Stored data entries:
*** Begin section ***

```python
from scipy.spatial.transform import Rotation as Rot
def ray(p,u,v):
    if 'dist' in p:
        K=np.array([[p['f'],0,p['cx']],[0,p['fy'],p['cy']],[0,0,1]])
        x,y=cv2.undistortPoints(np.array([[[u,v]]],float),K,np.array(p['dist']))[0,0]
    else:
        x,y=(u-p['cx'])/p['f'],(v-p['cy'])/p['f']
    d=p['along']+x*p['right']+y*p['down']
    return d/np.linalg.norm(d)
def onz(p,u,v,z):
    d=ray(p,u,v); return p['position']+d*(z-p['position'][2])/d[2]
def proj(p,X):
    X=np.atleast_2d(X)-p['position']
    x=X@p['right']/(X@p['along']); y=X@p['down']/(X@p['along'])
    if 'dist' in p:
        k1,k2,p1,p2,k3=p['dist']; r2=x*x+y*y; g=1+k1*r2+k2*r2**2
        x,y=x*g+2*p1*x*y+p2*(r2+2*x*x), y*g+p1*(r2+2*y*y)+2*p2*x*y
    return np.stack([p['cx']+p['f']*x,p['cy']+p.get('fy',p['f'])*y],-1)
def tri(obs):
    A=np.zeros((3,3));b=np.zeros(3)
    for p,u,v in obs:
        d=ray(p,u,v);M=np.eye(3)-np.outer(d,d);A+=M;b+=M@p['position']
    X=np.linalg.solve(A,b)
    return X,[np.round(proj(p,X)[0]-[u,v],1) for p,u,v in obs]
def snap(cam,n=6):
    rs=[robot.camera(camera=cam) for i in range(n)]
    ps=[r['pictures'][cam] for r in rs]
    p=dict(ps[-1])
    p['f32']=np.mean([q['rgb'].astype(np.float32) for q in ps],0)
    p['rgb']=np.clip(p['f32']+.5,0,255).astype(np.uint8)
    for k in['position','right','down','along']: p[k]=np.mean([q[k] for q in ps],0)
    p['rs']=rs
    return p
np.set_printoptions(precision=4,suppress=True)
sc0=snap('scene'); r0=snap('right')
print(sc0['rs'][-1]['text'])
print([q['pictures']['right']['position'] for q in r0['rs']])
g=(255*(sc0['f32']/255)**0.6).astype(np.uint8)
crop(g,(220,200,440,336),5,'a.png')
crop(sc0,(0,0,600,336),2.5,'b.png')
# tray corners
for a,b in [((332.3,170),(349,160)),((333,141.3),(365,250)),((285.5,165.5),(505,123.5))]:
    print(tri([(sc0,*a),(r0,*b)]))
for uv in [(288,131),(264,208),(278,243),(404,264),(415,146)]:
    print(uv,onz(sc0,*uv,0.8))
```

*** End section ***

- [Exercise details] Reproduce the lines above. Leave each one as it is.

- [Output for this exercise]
```python
from scipy.spatial.transform import Rotation as Rot
def ray(p,u,v):
    if 'dist' in p:
        K=np.array([[p['f'],0,p['cx']],[0,p['fy'],p['cy']],[0,0,1]])
        x,y=cv2.undistortPoints(np.array([[[u,v]]],float),K,np.array(p['dist']))[0,0]
    else:
        x,y=(u-p['cx'])/p['f'],(v-p['cy'])/p['f']
    d=p['along']+x*p['right']+y*p['down']
    return d/np.linalg.norm(d)
def onz(p,u,v,z):
    d=ray(p,u,v); return p['position']+d*(z-p['position'][2])/d[2]
def proj(p,X):
    X=np.atleast_2d(X)-p['position']
    x=X@p['right']/(X@p['along']); y=X@p['down']/(X@p['along'])
    if 'dist' in p:
        k1,k2,p1,p2,k3=p['dist']; r2=x*x+y*y; g=1+k1*r2+k2*r2**2
        x,y=x*g+2*p1*x*y+p2*(r2+2*x*x), y*g+p1*(r2+2*y*y)+2*p2*x*y
    return np.stack([p['cx']+p['f']*x,p['cy']+p.get('fy',p['f'])*y],-1)
def tri(obs):
    A=np.zeros((3,3));b=np.zeros(3)
    for p,u,v in obs:
        d=ray(p,u,v);M=np.eye(3)-np.outer(d,d);A+=M;b+=M@p['position']
    X=np.linalg.solve(A,b)
    return X,[np.round(proj(p,X)[0]-[u,v],1) for p,u,v in obs]
def snap(cam,n=6):
    rs=[robot.camera(camera=cam) for i in range(n)]
    ps=[r['pictures'][cam] for r in rs]
    p=dict(ps[-1])
    p['f32']=np.mean([q['rgb'].astype(np.float32) for q in ps],0)
    p['rgb']=np.clip(p['f32']+.5,0,255).astype(np.uint8)
    for k in['position','right','down','along']: p[k]=np.mean([q[k] for q in ps],0)
    p['rs']=rs
    return p
np.set_printoptions(precision=4,suppress=True)
sc0=snap('scene'); r0=snap('right')
print(sc0['rs'][-1]['text'])
print([q['pictures']['right']['position'] for q in r0['rs']])
g=(255*(sc0['f32']/255)**0.6).astype(np.uint8)
crop(g,(220,200,440,336),5,'a.png')
crop(sc0,(0,0,600,336),2.5,'b.png')
# tray corners
for a,b in [((332.3,170),(349,160)),((333,141.3),(365,250)),((285.5,165.5),(505,123.5))]:
    print(tri([(sc0,*a),(r0,*b)]))
for uv in [(288,131),(264,208),(278,243),(404,264),(415,146)]:
    print(uv,onz(sc0,*uv,0.8))
```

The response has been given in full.